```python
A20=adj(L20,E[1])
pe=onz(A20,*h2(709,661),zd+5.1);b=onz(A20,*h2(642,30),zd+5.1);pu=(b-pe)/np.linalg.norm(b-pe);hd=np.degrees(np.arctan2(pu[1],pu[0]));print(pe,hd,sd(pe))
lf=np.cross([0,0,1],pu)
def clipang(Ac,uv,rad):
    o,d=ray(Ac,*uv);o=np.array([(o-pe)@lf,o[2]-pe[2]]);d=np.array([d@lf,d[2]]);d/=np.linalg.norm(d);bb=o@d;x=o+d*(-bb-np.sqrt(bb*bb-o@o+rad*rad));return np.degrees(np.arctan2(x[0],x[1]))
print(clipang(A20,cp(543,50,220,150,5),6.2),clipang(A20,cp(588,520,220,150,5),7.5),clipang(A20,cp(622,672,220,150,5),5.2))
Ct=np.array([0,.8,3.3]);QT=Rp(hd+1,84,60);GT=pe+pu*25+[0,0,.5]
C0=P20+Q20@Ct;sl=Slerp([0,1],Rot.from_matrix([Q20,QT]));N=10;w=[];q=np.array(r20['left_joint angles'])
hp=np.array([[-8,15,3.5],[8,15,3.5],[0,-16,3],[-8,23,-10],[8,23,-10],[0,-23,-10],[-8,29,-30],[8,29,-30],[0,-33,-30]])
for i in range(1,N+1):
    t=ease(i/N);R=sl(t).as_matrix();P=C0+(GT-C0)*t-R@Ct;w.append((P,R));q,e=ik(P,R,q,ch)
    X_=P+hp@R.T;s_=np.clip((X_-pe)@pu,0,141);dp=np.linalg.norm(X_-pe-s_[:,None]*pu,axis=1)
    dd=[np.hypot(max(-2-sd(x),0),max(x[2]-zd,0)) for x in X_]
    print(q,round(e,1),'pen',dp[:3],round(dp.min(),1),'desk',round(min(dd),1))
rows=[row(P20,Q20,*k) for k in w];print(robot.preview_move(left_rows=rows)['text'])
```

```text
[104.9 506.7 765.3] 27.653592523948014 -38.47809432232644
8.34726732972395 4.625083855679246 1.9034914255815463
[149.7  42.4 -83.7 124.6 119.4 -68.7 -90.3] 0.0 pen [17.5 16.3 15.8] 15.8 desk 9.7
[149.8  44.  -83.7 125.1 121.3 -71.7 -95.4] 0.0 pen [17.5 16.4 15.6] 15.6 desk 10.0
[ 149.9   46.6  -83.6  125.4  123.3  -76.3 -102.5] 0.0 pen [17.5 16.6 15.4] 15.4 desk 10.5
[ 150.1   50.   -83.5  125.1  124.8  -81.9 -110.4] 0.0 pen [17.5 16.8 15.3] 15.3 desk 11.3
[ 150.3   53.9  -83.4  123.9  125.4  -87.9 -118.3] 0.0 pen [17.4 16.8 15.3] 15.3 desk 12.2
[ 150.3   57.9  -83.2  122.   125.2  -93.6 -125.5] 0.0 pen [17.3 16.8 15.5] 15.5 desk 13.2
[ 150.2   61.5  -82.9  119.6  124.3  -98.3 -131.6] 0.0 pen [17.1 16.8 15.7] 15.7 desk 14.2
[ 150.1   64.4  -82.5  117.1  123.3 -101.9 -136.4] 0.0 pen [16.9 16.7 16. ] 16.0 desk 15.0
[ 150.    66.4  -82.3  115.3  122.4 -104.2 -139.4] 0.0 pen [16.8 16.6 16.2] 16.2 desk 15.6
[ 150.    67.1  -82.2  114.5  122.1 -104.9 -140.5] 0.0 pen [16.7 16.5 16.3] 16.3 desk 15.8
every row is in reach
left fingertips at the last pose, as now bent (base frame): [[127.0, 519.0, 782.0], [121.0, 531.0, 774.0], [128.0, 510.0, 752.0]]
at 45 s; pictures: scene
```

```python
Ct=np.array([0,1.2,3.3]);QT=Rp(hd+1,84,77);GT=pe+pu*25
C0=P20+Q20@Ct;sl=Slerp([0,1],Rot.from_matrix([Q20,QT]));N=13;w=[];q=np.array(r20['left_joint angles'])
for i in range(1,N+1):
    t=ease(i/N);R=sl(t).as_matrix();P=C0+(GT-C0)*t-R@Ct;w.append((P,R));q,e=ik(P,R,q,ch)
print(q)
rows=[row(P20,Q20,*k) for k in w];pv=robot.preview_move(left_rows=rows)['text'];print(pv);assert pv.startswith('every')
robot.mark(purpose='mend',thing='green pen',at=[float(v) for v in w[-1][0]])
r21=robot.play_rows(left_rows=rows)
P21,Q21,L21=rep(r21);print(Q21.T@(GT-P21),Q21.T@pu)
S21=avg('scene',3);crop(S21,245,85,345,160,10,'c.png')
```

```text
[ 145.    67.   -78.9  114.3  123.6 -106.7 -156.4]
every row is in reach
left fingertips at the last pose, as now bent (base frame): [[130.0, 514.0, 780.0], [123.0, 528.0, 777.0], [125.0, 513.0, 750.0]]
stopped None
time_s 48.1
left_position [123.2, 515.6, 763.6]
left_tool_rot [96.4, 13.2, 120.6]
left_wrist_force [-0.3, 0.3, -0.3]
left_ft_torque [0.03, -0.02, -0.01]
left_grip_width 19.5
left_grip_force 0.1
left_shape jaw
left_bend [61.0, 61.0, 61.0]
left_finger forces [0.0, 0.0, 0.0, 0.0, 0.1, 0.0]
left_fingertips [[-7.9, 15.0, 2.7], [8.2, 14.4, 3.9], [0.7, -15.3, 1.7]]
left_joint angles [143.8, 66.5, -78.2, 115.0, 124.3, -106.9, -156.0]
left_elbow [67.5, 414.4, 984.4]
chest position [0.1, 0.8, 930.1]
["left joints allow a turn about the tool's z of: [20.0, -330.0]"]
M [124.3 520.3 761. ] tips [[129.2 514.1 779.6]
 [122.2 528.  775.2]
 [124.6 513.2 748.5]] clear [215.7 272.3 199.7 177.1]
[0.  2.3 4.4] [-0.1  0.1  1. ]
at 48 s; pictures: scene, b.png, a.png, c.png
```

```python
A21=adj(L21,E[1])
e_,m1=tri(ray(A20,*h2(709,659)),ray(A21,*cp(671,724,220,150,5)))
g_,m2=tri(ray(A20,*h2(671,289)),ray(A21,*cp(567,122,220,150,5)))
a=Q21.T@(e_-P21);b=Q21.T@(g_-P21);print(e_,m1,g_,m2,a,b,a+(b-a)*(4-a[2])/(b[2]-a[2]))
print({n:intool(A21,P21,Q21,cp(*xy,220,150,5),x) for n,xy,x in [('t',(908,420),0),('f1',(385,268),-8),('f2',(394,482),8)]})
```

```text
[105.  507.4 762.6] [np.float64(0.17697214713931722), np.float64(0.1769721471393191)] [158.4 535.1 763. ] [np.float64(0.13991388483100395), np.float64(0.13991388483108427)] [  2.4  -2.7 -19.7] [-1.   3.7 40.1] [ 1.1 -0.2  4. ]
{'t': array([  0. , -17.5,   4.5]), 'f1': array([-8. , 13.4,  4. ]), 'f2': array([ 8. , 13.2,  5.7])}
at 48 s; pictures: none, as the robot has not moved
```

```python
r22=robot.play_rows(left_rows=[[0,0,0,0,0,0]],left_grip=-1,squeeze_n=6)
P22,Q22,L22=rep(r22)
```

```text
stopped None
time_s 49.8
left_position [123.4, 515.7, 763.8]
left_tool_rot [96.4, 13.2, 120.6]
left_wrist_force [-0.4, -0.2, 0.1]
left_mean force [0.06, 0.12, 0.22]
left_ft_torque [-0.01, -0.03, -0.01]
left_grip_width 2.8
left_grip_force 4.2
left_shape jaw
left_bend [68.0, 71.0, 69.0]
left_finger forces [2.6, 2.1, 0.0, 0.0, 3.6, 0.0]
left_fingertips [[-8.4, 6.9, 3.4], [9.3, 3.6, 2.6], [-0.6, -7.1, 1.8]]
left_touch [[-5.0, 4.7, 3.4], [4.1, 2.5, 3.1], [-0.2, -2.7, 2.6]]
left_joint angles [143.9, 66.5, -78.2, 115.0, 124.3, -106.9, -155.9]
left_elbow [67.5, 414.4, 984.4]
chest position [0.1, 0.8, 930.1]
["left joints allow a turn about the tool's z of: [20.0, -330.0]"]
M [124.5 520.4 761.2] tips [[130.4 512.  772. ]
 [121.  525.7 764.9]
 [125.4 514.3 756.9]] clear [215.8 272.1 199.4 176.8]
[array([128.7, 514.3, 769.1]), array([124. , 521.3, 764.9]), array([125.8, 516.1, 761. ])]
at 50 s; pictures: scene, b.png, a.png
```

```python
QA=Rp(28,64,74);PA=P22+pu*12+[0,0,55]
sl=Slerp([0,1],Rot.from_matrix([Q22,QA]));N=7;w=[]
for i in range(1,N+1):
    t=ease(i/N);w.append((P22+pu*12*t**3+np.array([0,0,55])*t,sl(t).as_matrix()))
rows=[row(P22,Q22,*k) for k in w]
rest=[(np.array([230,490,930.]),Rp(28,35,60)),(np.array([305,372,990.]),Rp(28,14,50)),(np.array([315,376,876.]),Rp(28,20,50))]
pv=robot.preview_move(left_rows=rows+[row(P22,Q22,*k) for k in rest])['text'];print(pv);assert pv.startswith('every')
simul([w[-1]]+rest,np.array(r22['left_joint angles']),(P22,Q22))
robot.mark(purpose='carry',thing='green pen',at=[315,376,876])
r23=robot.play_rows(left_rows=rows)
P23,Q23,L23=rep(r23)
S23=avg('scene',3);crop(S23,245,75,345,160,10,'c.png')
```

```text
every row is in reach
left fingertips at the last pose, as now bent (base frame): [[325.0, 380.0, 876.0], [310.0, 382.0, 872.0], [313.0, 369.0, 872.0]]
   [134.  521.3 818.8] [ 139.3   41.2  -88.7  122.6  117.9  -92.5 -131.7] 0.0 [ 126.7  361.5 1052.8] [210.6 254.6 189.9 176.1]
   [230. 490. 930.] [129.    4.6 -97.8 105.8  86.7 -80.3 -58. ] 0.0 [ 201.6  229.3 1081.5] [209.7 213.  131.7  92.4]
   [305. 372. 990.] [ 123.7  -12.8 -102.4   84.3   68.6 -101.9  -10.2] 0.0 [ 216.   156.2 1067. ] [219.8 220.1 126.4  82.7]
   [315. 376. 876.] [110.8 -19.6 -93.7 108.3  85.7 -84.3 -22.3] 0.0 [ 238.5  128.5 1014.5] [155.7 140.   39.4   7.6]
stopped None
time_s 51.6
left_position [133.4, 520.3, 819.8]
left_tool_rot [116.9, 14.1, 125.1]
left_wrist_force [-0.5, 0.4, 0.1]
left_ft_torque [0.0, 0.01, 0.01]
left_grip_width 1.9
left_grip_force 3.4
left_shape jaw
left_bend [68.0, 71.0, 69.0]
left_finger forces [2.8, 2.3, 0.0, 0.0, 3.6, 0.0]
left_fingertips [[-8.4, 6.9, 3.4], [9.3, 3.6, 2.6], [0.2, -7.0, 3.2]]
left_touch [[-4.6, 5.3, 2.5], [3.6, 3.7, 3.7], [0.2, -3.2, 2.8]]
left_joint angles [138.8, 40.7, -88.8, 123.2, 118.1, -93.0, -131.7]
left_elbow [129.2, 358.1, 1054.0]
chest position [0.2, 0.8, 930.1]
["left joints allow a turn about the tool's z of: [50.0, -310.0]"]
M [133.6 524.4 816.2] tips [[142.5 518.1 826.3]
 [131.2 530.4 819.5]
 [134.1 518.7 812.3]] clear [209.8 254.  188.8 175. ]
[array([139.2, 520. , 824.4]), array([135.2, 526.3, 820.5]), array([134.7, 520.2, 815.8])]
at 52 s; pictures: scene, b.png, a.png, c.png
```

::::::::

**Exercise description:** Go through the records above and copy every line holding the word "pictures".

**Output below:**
at 45 s; pictures: scene
at 48 s; pictures: scene, b.png, a.png, c.png
at 48 s; pictures: none, as the robot has not moved
at 50 s; pictures: scene, b.png, a.png
at 52 s; pictures: scene, b.png, a.png, c.png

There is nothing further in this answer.